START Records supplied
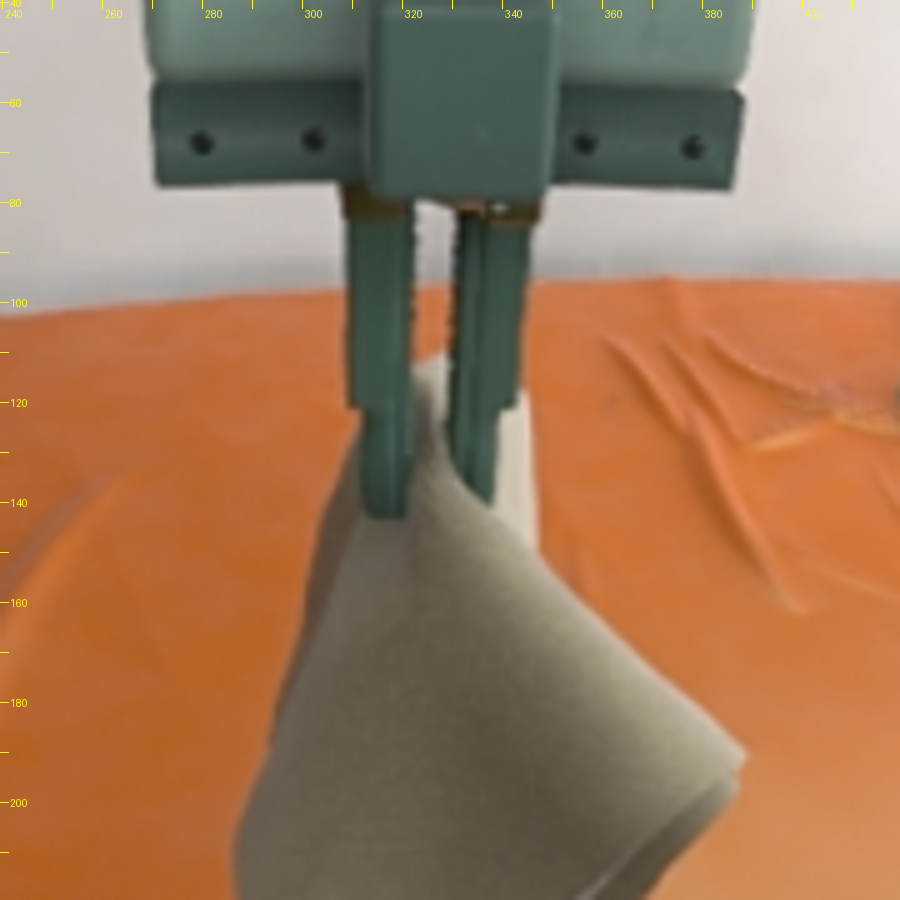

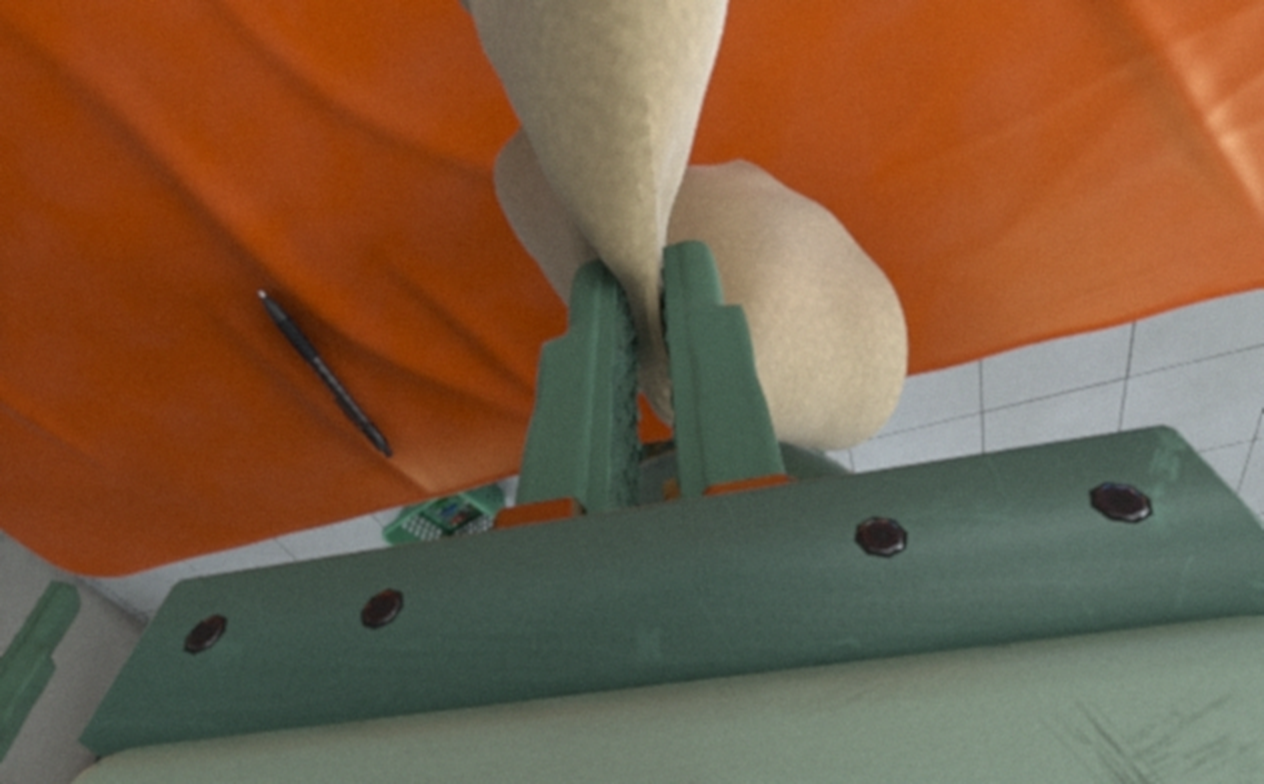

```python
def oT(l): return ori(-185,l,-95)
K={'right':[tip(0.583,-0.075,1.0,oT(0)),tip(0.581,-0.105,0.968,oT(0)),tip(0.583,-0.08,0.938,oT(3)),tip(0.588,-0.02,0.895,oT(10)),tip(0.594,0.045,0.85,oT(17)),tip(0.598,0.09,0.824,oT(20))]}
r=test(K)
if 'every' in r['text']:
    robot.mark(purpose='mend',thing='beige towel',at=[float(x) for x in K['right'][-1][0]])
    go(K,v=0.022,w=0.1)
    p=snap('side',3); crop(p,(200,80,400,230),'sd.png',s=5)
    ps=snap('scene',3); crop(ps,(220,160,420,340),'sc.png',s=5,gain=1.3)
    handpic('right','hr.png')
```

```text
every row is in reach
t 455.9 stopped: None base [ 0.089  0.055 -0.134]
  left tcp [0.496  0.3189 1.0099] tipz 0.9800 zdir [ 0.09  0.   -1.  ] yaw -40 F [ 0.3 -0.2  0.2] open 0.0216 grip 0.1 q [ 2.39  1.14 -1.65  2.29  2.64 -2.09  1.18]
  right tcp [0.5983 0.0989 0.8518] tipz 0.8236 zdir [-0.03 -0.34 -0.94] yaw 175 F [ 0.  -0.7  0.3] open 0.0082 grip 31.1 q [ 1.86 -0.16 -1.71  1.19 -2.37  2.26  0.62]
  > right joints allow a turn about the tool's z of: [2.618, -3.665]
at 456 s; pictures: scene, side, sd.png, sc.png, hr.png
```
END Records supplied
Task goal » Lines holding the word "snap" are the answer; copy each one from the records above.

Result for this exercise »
    p=snap('side',3); crop(p,(200,80,400,230),'sd.png',s=5)
    ps=snap('scene',3); crop(ps,(220,160,420,340),'sc.png',s=5,gain=1.3)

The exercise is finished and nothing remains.